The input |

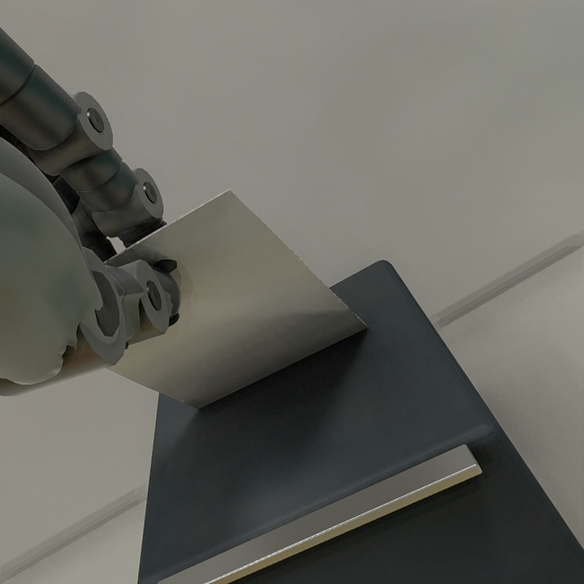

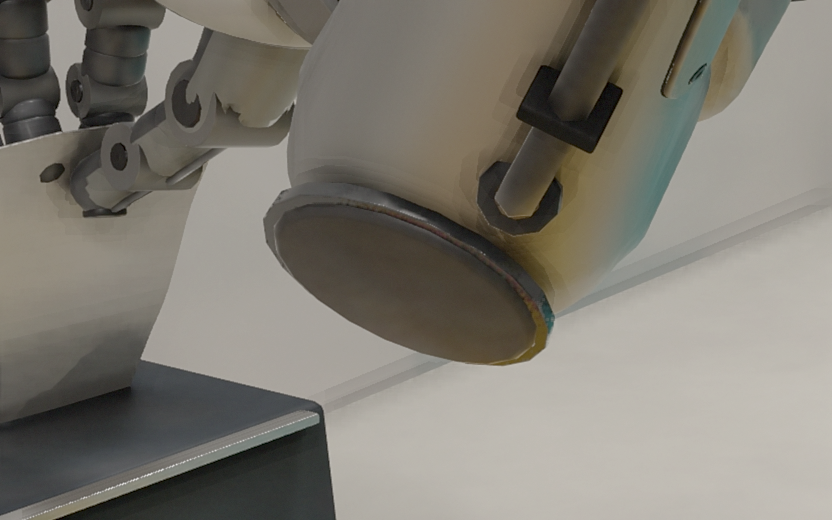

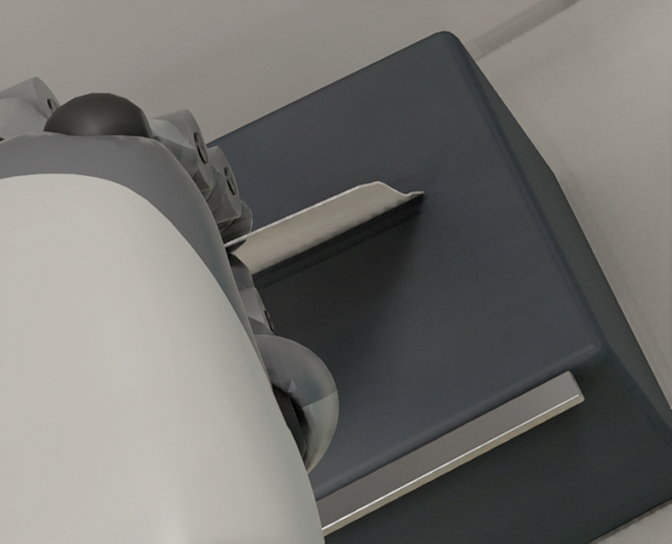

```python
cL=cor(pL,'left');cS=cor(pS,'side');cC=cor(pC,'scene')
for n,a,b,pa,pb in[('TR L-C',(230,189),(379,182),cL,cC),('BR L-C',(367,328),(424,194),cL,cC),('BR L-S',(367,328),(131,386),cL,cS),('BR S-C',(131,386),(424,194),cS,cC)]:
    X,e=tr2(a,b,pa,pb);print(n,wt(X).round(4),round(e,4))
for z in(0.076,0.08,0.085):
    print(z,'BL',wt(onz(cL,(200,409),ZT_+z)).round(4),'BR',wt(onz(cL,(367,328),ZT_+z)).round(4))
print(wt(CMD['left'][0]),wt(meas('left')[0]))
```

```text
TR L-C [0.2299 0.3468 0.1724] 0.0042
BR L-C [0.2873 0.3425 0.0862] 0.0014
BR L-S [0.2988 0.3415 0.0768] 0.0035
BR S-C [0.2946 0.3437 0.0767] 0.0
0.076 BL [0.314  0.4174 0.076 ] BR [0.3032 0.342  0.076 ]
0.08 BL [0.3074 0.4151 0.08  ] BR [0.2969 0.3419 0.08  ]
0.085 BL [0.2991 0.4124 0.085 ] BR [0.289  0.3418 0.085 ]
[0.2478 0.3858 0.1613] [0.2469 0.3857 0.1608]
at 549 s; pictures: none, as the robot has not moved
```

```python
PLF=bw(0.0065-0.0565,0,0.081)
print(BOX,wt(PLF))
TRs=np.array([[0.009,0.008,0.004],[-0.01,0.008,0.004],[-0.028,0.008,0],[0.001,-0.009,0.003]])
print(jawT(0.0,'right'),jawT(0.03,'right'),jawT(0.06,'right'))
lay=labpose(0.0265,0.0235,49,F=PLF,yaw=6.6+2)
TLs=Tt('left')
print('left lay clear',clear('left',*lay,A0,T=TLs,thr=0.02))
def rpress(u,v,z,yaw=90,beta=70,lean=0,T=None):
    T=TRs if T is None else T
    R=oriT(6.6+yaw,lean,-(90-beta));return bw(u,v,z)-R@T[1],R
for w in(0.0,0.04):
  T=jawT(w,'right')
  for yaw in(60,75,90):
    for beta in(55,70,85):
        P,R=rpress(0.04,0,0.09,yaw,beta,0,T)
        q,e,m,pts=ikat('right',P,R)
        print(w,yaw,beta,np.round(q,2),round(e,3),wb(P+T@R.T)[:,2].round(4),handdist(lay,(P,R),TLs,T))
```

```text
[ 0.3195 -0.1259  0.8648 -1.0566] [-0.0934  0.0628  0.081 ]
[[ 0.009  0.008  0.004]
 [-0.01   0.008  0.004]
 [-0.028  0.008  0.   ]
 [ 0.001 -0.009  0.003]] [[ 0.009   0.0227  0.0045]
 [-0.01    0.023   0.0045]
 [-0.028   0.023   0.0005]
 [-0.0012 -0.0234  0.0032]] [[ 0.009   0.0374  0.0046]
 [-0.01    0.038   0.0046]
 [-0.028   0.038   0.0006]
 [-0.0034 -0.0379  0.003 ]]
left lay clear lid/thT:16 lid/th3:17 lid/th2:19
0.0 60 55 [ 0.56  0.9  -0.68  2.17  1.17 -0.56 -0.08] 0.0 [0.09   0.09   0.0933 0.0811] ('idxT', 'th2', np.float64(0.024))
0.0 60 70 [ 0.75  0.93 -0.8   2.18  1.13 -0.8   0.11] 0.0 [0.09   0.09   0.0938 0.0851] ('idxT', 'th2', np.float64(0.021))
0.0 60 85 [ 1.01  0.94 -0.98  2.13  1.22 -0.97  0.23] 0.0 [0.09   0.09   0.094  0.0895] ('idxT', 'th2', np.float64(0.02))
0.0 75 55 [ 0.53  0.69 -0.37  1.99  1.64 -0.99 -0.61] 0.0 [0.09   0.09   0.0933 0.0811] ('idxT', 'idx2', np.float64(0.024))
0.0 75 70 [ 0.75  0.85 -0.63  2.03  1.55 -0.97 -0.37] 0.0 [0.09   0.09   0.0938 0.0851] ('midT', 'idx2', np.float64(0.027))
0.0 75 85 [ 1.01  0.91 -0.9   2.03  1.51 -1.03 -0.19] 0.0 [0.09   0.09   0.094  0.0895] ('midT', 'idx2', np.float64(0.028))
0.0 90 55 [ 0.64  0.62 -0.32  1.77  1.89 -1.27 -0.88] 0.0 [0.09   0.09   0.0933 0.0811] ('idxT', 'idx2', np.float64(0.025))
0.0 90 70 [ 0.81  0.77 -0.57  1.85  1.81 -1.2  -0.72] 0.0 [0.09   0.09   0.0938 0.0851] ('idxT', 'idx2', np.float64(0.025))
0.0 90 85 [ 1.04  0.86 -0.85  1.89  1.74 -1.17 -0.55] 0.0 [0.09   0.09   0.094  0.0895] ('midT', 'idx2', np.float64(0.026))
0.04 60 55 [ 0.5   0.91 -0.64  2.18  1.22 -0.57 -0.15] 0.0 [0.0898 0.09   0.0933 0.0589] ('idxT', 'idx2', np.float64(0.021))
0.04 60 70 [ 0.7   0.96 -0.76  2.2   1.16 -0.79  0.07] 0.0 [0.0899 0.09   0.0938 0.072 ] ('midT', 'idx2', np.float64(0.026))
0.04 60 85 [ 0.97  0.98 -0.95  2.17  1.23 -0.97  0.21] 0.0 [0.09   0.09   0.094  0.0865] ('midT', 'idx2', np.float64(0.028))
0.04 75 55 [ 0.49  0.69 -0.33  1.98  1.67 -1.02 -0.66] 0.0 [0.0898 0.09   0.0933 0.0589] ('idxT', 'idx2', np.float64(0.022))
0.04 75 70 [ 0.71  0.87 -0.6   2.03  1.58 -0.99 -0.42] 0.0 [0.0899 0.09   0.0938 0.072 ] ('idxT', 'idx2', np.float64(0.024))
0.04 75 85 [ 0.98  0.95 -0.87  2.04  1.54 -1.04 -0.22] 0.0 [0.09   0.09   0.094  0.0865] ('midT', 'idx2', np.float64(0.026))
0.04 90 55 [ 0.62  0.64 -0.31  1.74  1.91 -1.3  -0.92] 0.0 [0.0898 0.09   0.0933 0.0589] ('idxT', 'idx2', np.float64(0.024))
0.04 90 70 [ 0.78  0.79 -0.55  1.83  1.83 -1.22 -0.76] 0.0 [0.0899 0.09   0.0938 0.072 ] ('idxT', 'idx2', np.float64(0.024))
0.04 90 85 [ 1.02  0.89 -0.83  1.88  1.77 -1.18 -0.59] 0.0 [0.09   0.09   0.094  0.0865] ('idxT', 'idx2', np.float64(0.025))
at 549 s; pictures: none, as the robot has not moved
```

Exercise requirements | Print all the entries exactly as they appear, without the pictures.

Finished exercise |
```python
cL=cor(pL,'left');cS=cor(pS,'side');cC=cor(pC,'scene')
for n,a,b,pa,pb in[('TR L-C',(230,189),(379,182),cL,cC),('BR L-C',(367,328),(424,194),cL,cC),('BR L-S',(367,328),(131,386),cL,cS),('BR S-C',(131,386),(424,194),cS,cC)]:
    X,e=tr2(a,b,pa,pb);print(n,wt(X).round(4),round(e,4))
for z in(0.076,0.08,0.085):
    print(z,'BL',wt(onz(cL,(200,409),ZT_+z)).round(4),'BR',wt(onz(cL,(367,328),ZT_+z)).round(4))
print(wt(CMD['left'][0]),wt(meas('left')[0]))
```

```text
TR L-C [0.2299 0.3468 0.1724] 0.0042
BR L-C [0.2873 0.3425 0.0862] 0.0014
BR L-S [0.2988 0.3415 0.0768] 0.0035
BR S-C [0.2946 0.3437 0.0767] 0.0
0.076 BL [0.314  0.4174 0.076 ] BR [0.3032 0.342  0.076 ]
0.08 BL [0.3074 0.4151 0.08  ] BR [0.2969 0.3419 0.08  ]
0.085 BL [0.2991 0.4124 0.085 ] BR [0.289  0.3418 0.085 ]
[0.2478 0.3858 0.1613] [0.2469 0.3857 0.1608]
at 549 s; pictures: none, as the robot has not moved
```

```python
PLF=bw(0.0065-0.0565,0,0.081)
print(BOX,wt(PLF))
TRs=np.array([[0.009,0.008,0.004],[-0.01,0.008,0.004],[-0.028,0.008,0],[0.001,-0.009,0.003]])
print(jawT(0.0,'right'),jawT(0.03,'right'),jawT(0.06,'right'))
lay=labpose(0.0265,0.0235,49,F=PLF,yaw=6.6+2)
TLs=Tt('left')
print('left lay clear',clear('left',*lay,A0,T=TLs,thr=0.02))
def rpress(u,v,z,yaw=90,beta=70,lean=0,T=None):
    T=TRs if T is None else T
    R=oriT(6.6+yaw,lean,-(90-beta));return bw(u,v,z)-R@T[1],R
for w in(0.0,0.04):
  T=jawT(w,'right')
  for yaw in(60,75,90):
    for beta in(55,70,85):
        P,R=rpress(0.04,0,0.09,yaw,beta,0,T)
        q,e,m,pts=ikat('right',P,R)
        print(w,yaw,beta,np.round(q,2),round(e,3),wb(P+T@R.T)[:,2].round(4),handdist(lay,(P,R),TLs,T))
```

```text
[ 0.3195 -0.1259  0.8648 -1.0566] [-0.0934  0.0628  0.081 ]
[[ 0.009  0.008  0.004]
 [-0.01   0.008  0.004]
 [-0.028  0.008  0.   ]
 [ 0.001 -0.009  0.003]] [[ 0.009   0.0227  0.0045]
 [-0.01    0.023   0.0045]
 [-0.028   0.023   0.0005]
 [-0.0012 -0.0234  0.0032]] [[ 0.009   0.0374  0.0046]
 [-0.01    0.038   0.0046]
 [-0.028   0.038   0.0006]
 [-0.0034 -0.0379  0.003 ]]
left lay clear lid/thT:16 lid/th3:17 lid/th2:19
0.0 60 55 [ 0.56  0.9  -0.68  2.17  1.17 -0.56 -0.08] 0.0 [0.09   0.09   0.0933 0.0811] ('idxT', 'th2', np.float64(0.024))
0.0 60 70 [ 0.75  0.93 -0.8   2.18  1.13 -0.8   0.11] 0.0 [0.09   0.09   0.0938 0.0851] ('idxT', 'th2', np.float64(0.021))
0.0 60 85 [ 1.01  0.94 -0.98  2.13  1.22 -0.97  0.23] 0.0 [0.09   0.09   0.094  0.0895] ('idxT', 'th2', np.float64(0.02))
0.0 75 55 [ 0.53  0.69 -0.37  1.99  1.64 -0.99 -0.61] 0.0 [0.09   0.09   0.0933 0.0811] ('idxT', 'idx2', np.float64(0.024))
0.0 75 70 [ 0.75  0.85 -0.63  2.03  1.55 -0.97 -0.37] 0.0 [0.09   0.09   0.0938 0.0851] ('midT', 'idx2', np.float64(0.027))
0.0 75 85 [ 1.01  0.91 -0.9   2.03  1.51 -1.03 -0.19] 0.0 [0.09   0.09   0.094  0.0895] ('midT', 'idx2', np.float64(0.028))
0.0 90 55 [ 0.64  0.62 -0.32  1.77  1.89 -1.27 -0.88] 0.0 [0.09   0.09   0.0933 0.0811] ('idxT', 'idx2', np.float64(0.025))
0.0 90 70 [ 0.81  0.77 -0.57  1.85  1.81 -1.2  -0.72] 0.0 [0.09   0.09   0.0938 0.0851] ('idxT', 'idx2', np.float64(0.025))
0.0 90 85 [ 1.04  0.86 -0.85  1.89  1.74 -1.17 -0.55] 0.0 [0.09   0.09   0.094  0.0895] ('midT', 'idx2', np.float64(0.026))
0.04 60 55 [ 0.5   0.91 -0.64  2.18  1.22 -0.57 -0.15] 0.0 [0.0898 0.09   0.0933 0.0589] ('idxT', 'idx2', np.float64(0.021))
0.04 60 70 [ 0.7   0.96 -0.76  2.2   1.16 -0.79  0.07] 0.0 [0.0899 0.09   0.0938 0.072 ] ('midT', 'idx2', np.float64(0.026))
0.04 60 85 [ 0.97  0.98 -0.95  2.17  1.23 -0.97  0.21] 0.0 [0.09   0.09   0.094  0.0865] ('midT', 'idx2', np.float64(0.028))
0.04 75 55 [ 0.49  0.69 -0.33  1.98  1.67 -1.02 -0.66] 0.0 [0.0898 0.09   0.0933 0.0589] ('idxT', 'idx2', np.float64(0.022))
0.04 75 70 [ 0.71  0.87 -0.6   2.03  1.58 -0.99 -0.42] 0.0 [0.0899 0.09   0.0938 0.072 ] ('idxT', 'idx2', np.float64(0.024))
0.04 75 85 [ 0.98  0.95 -0.87  2.04  1.54 -1.04 -0.22] 0.0 [0.09   0.09   0.094  0.0865] ('midT', 'idx2', np.float64(0.026))
0.04 90 55 [ 0.62  0.64 -0.31  1.74  1.91 -1.3  -0.92] 0.0 [0.0898 0.09   0.0933 0.0589] ('idxT', 'idx2', np.float64(0.024))
0.04 90 70 [ 0.78  0.79 -0.55  1.83  1.83 -1.22 -0.76] 0.0 [0.0899 0.09   0.0938 0.072 ] ('idxT', 'idx2', np.float64(0.024))
0.04 90 85 [ 1.02  0.89 -0.83  1.88  1.77 -1.18 -0.59] 0.0 [0.09   0.09   0.094  0.0865] ('idxT', 'idx2', np.float64(0.025))
at 549 s; pictures: none, as the robot has not moved
```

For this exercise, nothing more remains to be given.